Si te maltratas tratando de adelgazar, será la energía del maltrato la que se quede a vivir en tu ser y no habrá dieta que la haga irse de ahí. Si esperas a que los kilos desaparezcan para que puedas llevar a cabo tus sueños, temo decirte que es probable que nunca te sientas capaz y/ o merecedora de realizarlos o de disfrutarlos

¿Quieres seguir esclavizada? La llave no está afuera, está adentro y sólo tú la puedes abrir.
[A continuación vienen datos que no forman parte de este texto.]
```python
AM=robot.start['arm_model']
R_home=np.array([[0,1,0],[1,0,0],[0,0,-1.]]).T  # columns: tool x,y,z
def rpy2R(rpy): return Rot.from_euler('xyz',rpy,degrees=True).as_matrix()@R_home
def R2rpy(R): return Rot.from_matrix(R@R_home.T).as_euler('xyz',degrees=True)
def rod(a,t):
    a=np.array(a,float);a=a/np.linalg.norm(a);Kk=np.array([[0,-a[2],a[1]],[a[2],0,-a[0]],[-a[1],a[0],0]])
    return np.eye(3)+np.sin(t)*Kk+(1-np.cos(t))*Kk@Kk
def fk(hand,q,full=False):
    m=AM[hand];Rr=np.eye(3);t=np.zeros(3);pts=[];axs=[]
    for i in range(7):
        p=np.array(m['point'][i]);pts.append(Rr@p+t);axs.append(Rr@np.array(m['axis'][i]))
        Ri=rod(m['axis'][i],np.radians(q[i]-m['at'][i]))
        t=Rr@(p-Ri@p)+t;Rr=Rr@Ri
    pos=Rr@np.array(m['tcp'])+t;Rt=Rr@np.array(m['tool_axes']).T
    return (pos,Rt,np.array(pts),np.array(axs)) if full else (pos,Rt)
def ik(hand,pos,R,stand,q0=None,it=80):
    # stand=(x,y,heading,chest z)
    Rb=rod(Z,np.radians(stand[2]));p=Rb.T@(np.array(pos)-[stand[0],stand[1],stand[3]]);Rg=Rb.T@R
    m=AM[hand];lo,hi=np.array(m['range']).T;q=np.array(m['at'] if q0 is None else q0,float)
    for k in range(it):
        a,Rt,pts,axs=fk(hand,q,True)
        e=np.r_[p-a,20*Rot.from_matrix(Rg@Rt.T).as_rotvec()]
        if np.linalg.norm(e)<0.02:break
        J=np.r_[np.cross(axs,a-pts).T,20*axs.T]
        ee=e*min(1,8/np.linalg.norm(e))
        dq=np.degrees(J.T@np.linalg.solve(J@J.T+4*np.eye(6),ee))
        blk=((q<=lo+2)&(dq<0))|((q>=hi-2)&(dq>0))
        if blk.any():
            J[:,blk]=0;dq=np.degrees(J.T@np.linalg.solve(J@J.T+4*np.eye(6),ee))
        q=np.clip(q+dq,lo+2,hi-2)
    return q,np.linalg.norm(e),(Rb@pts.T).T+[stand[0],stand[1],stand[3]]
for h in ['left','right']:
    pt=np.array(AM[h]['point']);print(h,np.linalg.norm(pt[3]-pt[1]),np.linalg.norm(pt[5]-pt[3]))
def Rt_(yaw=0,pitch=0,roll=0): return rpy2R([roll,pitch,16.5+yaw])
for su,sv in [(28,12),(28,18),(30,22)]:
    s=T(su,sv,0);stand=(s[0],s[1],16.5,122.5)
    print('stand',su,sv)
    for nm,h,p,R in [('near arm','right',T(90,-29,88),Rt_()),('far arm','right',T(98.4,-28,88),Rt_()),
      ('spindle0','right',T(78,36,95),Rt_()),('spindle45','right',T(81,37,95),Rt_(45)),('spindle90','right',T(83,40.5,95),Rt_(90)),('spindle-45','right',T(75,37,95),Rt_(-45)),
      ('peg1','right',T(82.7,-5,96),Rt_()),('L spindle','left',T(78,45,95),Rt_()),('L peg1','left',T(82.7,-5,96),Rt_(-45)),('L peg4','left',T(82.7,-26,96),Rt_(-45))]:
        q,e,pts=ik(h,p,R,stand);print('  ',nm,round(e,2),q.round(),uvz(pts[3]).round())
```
El Universo necesita de ti, de mí, de todos para regresarle la armonía. El trabajo de auto-valorarte va más allá de tu propia felicidad. Cuando dejas de lado el drama y te pones a crear y a usar tu luz de manera positiva, es muy probable que descubras tus grandes dones, esos que estamos en obligación de compartir y poner en servicio.

¿Valdrá la pena seguir esperando que la báscula te dé permiso de ser feliz?
¿Estás haciendo a tu hija o hijo esclavo de su cuerpo?